If given a function $f$ that I am supposed to demonstrate is derivable, is it enough for me to try to compute its derivative $f'$ and if the result is continuous, can I then state that the original function $f$ is derivable?
How to demonstrate derivability?
0
$\begingroup$
derivatives
-
0[continuously differentiable function](http://en.wikipedia.org/wiki/Differentiable_function#Differentiability_classes) – 2012-01-22
-
1I guess you mean differentiable. If the derivative *exists* at some point, then the function is differentiable there. If the derivative *exists and is continuous*, the function is said to be continuously differentiable. – 2012-01-22
1 Answers
2
In most cases you would distinguish two situations:
- A region where $f$ is clearly derivable because it is a composition of elementary functions known to be derivable (polynmials, exponentials, trigonometric functions,...)

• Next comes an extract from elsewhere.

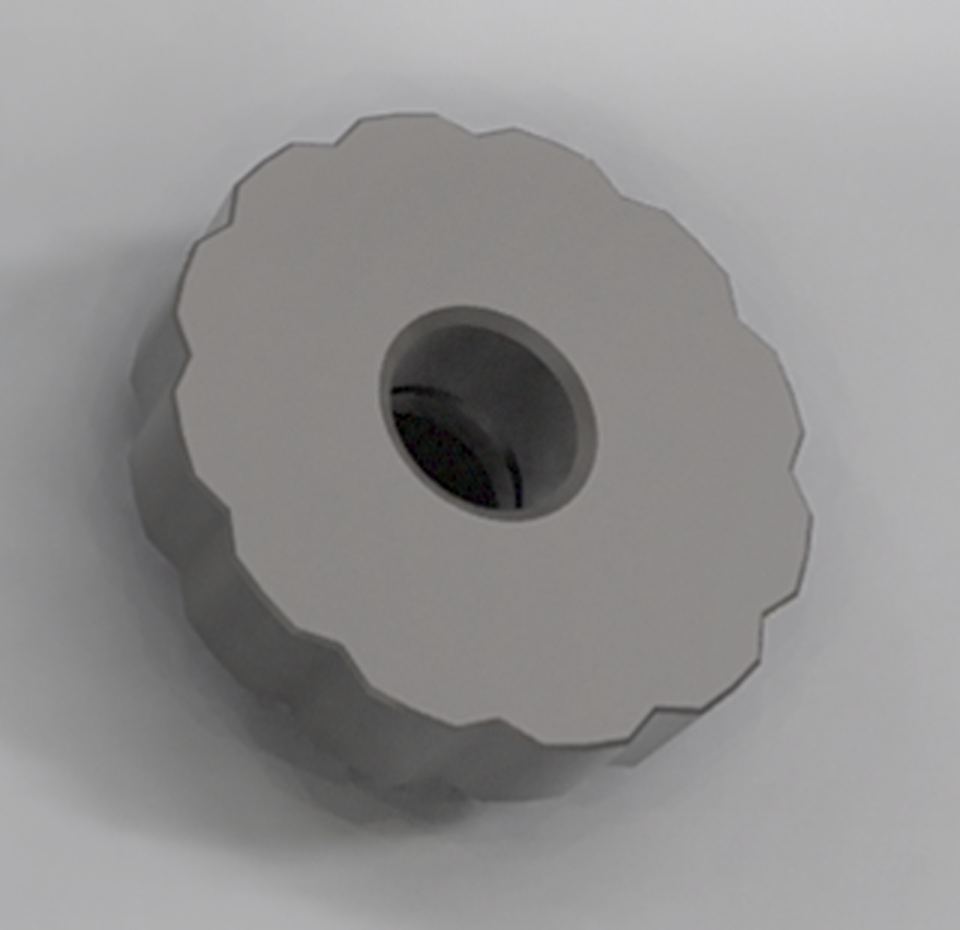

- Some points where it is not clear what happens, and you have to show that the derivative exists using the definition.
Let me give an example: $f(x)=x^2\sin\dfrac{1}{x}$ if $x\ne0$, $f(0)=0$. $f$ is derivable in $\mathbb{R}\setminus\{0\}$ because it is a composition and product of derivable functions. What hapens at $x=0$? Using the definition of derivative, you can show that $f'(0)=0$, s0 that $f$ is derivable in $\mathbb{R}$. Observe hat $f'$ is not continuous at $x=0$ (the limit as $x\to0$ of $f'(x)$ does not exist.) Continuity of $f'$ is not a necessary condition for $f$ to be derivable. Functions with a continuous derivative are called $C^1$ functions.